A general union of the three countries seems to have been a favorite design with the mighty mind of Bacon. "The position vis unita fortior,"" said he, "being one of the common notions of the mind, needeth not much to be induced or illustrated." "England, Scotland, and Ireland, well united," said he, addressing James I., "were such a trefoil as no other prince weareth in his crown." That the feelings of Bacon towards Ireland were most friendly, may be inferred from the following impressive passage: "That this island (Ireland) being another Britain, is endowed with so many dowries of nature, considering the fruitfulness of the soil, the ports, the rivers, the fishings, the quarries, the woods, and other materials, and especially the race and generation of men-valiant, hard, and active as it is not easy, no, not upon the Continent, to find such confluence of commodities, if the hand of man did join with the hand of nature." That his opinion was opposed to an imperfect union, is evident from the following passage: "There hath been," said he, "put in practice two several kinds of policy, in the uniting and joining together of states and kingdoms; the one to retain the ancient form still severed, and only conjoined in a sovereignty; the other to superinduce a new form, agreeable and convenient to the entire estate. The former hath been the more usual, but the latter is the more happy."

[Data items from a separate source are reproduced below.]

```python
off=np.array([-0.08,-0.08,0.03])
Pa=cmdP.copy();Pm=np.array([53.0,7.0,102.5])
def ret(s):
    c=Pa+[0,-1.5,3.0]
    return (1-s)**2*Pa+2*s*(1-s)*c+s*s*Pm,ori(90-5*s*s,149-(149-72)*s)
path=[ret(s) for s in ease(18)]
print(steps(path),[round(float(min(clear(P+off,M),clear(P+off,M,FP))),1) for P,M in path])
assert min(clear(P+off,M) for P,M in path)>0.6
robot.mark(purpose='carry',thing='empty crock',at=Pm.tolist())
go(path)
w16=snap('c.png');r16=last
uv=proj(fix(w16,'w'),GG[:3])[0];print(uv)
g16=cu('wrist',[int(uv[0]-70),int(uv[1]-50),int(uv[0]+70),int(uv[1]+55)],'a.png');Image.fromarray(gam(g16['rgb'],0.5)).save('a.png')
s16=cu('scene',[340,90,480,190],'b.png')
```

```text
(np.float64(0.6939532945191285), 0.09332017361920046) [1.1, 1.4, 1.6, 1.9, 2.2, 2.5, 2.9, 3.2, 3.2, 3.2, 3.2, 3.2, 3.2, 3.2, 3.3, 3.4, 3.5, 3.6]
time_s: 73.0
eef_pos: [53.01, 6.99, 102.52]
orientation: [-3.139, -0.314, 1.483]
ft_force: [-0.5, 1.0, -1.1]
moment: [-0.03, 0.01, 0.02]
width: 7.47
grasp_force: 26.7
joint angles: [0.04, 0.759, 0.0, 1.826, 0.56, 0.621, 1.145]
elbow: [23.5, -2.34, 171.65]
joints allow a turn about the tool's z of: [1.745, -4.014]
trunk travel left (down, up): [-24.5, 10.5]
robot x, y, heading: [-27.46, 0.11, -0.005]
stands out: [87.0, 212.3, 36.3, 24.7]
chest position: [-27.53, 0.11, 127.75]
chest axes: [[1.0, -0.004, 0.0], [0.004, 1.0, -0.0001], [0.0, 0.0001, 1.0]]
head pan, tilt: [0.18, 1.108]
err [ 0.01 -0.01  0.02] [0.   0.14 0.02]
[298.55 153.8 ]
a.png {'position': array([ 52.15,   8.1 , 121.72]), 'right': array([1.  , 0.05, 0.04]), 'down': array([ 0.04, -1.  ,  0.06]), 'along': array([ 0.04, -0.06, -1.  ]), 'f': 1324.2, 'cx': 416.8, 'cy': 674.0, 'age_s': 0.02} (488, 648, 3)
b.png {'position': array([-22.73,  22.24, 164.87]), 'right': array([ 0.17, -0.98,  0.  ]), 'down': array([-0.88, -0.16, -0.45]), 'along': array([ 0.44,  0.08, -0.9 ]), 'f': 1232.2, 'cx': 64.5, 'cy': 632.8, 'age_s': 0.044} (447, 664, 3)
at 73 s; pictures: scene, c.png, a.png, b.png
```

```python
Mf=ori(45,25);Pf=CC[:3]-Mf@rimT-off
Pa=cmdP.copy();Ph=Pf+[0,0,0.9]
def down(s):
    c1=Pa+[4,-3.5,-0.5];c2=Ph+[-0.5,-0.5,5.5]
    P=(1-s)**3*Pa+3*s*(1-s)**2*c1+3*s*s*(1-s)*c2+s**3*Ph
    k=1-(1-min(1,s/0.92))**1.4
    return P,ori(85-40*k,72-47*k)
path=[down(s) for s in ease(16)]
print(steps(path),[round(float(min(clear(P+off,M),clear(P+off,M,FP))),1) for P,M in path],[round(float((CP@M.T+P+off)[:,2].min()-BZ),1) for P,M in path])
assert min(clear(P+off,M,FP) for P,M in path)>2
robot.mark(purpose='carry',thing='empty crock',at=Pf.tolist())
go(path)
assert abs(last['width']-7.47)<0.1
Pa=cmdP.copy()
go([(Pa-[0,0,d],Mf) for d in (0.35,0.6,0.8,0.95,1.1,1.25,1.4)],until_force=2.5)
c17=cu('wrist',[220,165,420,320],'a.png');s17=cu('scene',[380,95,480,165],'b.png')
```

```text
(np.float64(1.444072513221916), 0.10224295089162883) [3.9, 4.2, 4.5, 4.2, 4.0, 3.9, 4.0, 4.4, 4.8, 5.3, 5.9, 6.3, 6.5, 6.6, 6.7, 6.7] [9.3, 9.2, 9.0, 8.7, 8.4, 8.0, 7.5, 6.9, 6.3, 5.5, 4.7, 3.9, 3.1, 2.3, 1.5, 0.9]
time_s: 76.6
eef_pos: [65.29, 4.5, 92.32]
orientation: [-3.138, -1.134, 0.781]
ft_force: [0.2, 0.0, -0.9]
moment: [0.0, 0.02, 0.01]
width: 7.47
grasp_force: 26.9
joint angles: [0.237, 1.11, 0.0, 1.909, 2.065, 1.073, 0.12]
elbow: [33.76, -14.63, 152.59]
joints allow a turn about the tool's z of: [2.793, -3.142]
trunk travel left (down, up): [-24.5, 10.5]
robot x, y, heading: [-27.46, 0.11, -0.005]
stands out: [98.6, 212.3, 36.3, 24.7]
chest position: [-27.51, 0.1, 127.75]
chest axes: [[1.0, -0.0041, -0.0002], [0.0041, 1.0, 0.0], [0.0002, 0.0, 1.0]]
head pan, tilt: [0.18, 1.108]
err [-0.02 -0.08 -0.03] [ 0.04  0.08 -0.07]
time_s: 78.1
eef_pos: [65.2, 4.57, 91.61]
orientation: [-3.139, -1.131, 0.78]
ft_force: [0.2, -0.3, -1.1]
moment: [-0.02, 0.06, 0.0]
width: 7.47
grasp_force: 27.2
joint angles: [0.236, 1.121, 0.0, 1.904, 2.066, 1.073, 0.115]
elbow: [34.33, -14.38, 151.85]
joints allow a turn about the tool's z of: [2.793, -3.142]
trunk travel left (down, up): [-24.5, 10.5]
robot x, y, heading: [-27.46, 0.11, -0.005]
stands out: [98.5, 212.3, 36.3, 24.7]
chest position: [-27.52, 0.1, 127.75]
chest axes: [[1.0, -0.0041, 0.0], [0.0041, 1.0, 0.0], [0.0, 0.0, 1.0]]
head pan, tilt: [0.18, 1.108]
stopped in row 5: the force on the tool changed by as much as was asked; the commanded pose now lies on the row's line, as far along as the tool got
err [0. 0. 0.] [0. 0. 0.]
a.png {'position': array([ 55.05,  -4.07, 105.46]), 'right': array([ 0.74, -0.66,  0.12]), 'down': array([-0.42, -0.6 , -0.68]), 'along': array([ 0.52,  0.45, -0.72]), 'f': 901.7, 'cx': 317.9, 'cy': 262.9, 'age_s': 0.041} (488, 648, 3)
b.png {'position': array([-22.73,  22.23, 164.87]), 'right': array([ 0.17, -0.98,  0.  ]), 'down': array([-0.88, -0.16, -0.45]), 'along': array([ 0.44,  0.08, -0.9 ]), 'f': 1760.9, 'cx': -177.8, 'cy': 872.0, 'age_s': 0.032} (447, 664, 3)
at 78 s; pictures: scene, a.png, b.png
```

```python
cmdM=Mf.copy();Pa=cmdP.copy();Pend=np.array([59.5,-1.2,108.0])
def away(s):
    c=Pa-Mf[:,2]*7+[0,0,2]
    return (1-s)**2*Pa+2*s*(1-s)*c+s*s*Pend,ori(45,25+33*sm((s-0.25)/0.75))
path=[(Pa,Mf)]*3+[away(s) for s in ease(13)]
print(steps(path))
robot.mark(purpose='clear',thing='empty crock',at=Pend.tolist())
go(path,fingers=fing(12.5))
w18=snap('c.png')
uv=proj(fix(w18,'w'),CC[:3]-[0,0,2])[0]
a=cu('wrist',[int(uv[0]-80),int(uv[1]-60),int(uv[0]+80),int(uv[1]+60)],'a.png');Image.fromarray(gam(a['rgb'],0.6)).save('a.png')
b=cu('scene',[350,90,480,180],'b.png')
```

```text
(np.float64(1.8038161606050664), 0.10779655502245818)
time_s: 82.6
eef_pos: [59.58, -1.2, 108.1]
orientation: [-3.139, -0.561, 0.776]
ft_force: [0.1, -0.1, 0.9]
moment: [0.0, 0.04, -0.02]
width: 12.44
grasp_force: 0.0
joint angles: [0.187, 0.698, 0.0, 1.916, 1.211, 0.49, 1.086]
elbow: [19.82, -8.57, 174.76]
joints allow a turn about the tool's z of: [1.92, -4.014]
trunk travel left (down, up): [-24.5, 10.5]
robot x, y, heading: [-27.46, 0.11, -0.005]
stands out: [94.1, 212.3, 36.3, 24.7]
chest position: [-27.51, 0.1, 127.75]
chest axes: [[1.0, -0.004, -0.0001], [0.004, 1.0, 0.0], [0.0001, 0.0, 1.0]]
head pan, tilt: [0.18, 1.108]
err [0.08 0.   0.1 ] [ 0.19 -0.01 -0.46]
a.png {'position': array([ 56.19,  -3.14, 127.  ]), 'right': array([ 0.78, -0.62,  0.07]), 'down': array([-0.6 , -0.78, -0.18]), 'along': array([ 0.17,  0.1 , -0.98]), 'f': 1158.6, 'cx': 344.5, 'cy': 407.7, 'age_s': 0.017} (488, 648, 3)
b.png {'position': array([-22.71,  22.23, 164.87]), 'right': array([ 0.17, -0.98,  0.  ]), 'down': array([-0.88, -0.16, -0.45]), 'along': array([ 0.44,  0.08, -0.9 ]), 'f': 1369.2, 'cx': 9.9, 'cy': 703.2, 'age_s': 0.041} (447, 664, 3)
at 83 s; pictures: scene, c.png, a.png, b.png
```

In the second year of James I., commissioners were appointed to treat and conclude a union between Scotland and England. The measure appears, however, to have been unpalatable to the English; and the reasons assigned to the king, by the English Commons, against it, are preserved in manuscript yet unpublished, in the British Museum. Some of them appear almost as convincing, as many of Mr. O'Connell's reasons for

• Thurloe Papers, vol. v., p. 646.

Repeal. "The contracted name of Brittayne," say they, "must needs weare out our olde name in tyme."—" The harshness on ye popular conceit to lose their name, is not lightly to be respected."-" This union, in name, will give an animating to the country of Scotland to flock hither; and though our nation be very fertile, will prove very dangerous; for thereby we may find cause to say, Non sufficit vobis et robis.” We have before shown, that during the Commonwealth, the legislative union between the three countries was, in effect, complete. Although it was the policy of Charles II. to shun the example of that period, still we find that the subject of union was resumed by him; and we learn from Heath, "that the act for the treaty of union passed both houses of parliament at Edinburgh, in 1670." In the same reign, the Council of Trade, in Ireland, by a report dated the 25th of March, 1676, and which was said to have been prepared by Sir William Petty, addressed to the Lord Lieutenant and Privy Council, expressly recommended, "that endeavours should be used for the union of the kingdoms under one legislative power, proportionably, as was heretofore done in the case of Wales." Sir William Petty, who had such a dislike to absentees that he, by his will, directed that his daughter should marry an Irishman, in order that her fortune might remain in the country, remarks in his "Political Anatomy of Ireland,” “If both kingdoms were under one legislative power and parliament, the numbers whereof shall be proportionate to the power and wealth of each nation, there would be no danger such a parliament should do any thing to the prejudice of the English interest in Ireland; nor can the Irish ever complain, particularly when they shall be freely and proportionably represented in all legislatures."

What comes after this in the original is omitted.